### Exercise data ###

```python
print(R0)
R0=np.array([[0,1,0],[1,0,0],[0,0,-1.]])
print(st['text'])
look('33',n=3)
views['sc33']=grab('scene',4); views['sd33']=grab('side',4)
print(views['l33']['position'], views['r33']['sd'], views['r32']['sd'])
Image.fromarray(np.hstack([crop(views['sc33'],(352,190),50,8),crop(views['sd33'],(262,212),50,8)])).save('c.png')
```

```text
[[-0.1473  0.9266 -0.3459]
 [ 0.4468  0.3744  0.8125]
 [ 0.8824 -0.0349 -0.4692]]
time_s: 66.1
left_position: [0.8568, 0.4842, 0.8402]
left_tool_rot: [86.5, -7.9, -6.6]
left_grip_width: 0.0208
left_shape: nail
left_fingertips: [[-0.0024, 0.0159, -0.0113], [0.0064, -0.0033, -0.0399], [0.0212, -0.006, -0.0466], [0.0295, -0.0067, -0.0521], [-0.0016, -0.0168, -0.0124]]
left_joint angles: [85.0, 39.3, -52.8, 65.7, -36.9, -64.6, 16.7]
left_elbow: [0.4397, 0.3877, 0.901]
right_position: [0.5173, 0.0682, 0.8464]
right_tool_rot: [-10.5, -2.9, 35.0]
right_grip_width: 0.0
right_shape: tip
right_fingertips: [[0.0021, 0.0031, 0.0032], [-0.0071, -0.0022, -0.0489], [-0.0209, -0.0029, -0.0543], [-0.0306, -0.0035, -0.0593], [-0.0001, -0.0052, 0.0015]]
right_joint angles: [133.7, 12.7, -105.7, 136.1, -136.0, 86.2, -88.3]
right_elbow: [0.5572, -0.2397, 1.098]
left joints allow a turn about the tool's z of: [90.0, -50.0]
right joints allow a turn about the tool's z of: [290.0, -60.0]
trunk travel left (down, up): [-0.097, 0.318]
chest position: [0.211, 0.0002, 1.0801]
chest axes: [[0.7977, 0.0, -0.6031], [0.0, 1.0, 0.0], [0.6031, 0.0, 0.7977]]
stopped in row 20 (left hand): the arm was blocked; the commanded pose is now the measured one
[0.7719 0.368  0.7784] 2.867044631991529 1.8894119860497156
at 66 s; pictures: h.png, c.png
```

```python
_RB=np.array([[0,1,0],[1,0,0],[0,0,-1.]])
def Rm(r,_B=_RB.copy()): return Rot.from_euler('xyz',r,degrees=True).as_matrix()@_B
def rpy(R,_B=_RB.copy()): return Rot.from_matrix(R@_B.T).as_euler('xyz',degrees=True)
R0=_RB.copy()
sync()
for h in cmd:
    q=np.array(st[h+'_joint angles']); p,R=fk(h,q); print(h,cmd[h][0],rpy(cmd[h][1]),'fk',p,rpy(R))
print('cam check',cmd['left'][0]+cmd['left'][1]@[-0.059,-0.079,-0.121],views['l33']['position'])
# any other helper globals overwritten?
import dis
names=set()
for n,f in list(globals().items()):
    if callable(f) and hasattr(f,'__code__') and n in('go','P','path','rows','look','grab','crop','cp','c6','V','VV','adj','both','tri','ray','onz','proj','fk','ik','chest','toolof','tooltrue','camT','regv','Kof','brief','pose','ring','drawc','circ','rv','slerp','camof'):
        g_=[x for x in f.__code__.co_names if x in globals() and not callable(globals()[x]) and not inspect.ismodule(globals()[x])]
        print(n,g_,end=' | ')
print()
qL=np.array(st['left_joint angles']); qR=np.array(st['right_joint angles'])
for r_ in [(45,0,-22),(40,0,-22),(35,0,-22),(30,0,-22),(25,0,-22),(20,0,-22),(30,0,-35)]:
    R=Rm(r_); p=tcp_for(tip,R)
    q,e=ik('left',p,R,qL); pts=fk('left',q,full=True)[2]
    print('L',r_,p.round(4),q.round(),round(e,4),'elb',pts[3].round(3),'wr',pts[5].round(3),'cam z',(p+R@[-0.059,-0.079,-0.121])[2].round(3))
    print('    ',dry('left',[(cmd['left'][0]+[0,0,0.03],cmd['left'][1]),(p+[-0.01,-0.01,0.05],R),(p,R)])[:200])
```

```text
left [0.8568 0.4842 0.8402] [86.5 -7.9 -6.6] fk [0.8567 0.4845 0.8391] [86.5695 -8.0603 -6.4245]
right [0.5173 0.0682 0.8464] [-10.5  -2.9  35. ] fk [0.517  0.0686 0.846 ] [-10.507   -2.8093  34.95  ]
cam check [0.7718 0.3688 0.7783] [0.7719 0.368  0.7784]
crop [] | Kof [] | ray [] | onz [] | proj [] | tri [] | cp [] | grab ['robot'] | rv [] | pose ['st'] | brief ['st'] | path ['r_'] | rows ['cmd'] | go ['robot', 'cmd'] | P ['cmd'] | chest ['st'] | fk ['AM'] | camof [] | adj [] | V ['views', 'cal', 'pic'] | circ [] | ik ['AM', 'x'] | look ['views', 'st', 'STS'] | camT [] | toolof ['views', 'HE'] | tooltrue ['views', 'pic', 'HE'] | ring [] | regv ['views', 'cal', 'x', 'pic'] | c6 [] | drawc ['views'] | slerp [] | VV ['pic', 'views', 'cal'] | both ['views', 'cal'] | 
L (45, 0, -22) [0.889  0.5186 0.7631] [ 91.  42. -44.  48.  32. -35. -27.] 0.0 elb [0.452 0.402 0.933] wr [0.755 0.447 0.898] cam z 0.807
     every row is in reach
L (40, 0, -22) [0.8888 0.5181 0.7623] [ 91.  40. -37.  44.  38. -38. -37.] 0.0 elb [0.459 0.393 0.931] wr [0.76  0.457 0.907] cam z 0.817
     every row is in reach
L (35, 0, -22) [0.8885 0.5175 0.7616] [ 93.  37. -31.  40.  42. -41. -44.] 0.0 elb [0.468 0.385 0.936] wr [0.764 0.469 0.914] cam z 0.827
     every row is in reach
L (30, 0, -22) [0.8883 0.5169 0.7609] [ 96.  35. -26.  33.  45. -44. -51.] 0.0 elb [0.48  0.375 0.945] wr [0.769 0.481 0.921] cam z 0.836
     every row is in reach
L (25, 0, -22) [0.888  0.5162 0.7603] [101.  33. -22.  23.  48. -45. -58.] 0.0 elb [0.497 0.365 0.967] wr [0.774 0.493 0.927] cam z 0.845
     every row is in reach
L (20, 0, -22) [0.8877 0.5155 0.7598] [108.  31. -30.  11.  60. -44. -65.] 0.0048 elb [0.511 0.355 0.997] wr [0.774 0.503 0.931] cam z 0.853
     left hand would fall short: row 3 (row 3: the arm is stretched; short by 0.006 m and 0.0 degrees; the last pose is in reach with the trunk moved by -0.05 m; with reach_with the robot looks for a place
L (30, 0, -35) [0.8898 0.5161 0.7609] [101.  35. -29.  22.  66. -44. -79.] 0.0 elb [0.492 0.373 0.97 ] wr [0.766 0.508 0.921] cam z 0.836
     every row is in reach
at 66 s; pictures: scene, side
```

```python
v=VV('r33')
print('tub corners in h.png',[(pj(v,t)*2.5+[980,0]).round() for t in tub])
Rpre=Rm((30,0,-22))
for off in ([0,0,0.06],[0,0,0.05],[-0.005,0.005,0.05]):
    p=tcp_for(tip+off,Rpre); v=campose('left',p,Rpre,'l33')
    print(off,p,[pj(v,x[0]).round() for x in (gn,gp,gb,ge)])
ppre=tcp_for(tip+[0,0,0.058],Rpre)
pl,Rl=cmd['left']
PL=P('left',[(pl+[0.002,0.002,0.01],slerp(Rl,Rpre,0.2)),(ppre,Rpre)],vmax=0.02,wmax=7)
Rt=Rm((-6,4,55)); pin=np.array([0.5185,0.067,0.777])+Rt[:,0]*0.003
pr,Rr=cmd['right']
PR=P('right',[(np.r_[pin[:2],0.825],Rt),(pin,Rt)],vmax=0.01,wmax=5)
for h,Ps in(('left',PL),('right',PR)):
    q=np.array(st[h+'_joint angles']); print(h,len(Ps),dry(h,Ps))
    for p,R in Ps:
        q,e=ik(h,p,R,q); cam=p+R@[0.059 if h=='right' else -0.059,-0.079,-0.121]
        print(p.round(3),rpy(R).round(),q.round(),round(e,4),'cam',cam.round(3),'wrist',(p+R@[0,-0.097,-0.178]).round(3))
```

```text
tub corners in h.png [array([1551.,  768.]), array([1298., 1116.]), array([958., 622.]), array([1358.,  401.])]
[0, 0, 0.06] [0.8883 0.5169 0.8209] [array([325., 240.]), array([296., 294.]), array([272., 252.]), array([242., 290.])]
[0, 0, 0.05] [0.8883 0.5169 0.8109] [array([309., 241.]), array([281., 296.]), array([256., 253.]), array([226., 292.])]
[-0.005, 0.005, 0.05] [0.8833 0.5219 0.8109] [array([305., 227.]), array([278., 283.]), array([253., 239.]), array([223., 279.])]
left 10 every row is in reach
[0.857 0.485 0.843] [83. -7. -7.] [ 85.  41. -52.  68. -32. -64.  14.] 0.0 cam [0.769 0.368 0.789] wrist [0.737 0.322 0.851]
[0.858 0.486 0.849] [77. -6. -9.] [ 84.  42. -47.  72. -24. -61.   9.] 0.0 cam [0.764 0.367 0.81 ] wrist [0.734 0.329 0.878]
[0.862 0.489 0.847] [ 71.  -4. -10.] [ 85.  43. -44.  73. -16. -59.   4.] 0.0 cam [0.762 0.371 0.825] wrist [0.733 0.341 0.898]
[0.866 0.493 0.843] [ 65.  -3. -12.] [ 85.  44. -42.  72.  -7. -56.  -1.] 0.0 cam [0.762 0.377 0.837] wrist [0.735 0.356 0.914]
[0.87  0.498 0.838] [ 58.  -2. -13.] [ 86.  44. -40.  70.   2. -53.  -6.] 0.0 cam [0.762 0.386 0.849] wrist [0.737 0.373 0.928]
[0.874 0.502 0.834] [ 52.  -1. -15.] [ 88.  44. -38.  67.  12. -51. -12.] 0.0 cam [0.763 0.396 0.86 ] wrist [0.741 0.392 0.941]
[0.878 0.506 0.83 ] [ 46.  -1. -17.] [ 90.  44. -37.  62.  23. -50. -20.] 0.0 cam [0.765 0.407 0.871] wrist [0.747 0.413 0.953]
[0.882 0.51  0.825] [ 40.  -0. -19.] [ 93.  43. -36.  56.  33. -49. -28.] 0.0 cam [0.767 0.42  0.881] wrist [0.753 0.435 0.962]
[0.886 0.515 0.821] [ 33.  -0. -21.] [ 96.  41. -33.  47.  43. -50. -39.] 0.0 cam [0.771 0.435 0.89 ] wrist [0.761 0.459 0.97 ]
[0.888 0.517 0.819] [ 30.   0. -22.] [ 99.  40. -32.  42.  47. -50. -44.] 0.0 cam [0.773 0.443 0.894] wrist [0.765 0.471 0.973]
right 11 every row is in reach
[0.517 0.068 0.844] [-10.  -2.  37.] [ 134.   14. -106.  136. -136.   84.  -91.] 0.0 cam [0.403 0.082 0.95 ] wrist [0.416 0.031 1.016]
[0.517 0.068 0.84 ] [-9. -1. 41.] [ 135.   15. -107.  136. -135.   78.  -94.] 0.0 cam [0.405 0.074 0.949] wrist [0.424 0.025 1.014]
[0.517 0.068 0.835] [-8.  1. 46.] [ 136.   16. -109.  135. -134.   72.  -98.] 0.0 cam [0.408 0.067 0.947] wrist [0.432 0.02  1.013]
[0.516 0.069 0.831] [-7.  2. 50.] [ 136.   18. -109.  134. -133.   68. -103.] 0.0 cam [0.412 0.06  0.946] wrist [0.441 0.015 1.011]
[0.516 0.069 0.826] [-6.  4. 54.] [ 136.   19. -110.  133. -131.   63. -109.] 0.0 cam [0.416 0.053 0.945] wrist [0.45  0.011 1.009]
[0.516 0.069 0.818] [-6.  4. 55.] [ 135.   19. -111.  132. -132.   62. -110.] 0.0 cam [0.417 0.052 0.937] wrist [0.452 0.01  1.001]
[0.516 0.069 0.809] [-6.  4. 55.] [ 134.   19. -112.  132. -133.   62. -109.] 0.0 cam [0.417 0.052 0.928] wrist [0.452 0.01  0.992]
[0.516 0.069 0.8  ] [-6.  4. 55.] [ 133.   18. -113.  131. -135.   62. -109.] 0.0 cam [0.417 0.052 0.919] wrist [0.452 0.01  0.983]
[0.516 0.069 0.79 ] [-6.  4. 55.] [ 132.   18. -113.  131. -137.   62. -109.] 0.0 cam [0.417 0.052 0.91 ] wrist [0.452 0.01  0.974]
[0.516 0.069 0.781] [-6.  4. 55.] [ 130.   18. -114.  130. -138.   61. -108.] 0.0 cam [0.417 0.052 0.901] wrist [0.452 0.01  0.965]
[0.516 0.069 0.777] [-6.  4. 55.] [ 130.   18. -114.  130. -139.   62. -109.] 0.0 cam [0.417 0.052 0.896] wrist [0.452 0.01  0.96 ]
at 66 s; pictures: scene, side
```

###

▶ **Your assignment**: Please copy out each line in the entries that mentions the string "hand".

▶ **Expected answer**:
stopped in row 20 (left hand): the arm was blocked; the commanded pose is now the measured one
     left hand would fall short: row 3 (row 3: the arm is stretched; short by 0.006 m and 0.0 degrees; the last pose is in reach with the trunk moved by -0.05 m; with reach_with the robot looks for a place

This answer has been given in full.